いたたまれないような気持ちと共に、名前も分からぬままに積まれていても祈りを捧げる人たちがいる事に安堵のような温かい、複雑な気持ちでこの墓地を後にしました。
サン・ジェンナーロのカタコンベ
サン・ガウディオーゾのカタコンベから、歩いて20分程(上り坂なので到着時は汗だく!)のところにあるのが、このサン・ジェンナーロのカタコンベ。チケット売り場は丘の上にあるインコロナータ教会のすぐそばにあります。
こちらのカタコンベは、普通カタコンベとして思い浮かべるサイズよりもかなり大きいです。この広さ固すぎず掘りやすく脆くないという凝灰岩の性質があるからこそ可能で、そのあたりが地質の違うローマとの違いなんだそうです。

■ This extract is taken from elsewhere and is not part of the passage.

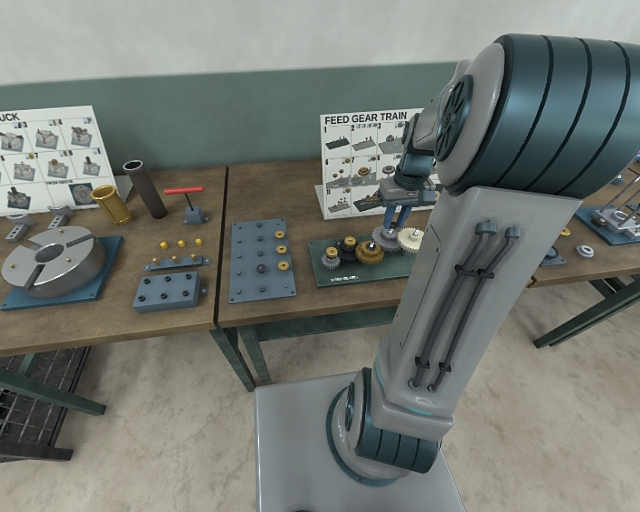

上の写真を見ての通りその広い空間に沢山墓穴があって、圧巻です。奥に奥に深く、しかも下の階まである!
もともと2〜3世紀に豊かな一族が墓として使い出し、それをキリスト教の組織に寄進したのが始まりです。4世紀初頭に聖アグリッピーノ(ナポリの一番最初の守護聖人)の墓、5世紀に聖ジェンナーロ(ナポリの守護聖人)の墓ができて、大きく発展しました。
時間になると、現地ガイドが案内をしてくれます。チケット売り場から少し進むと、下に続く階段があり、崖っぽい急な斜面を降りてゆきます。カタコンベの上の階から入り、下の階へ進む順路です。(上の写真は上の階。)
上の階は5世紀から6世紀にかけて造られた部分。
奥にはサン・ジェンナーロ(聖ジェンナーロ、ナポリの守護聖人)のお墓跡があります。
現在は空ですが、5世紀になってアグロ・マルチャーノからここにご遺体が移動され、831年にロンゴバルド王シコーネ1世がベネヴェントに持ち去るまで、信仰を集めました。それで、どんどんこのカタコンベが大きくなっていきました。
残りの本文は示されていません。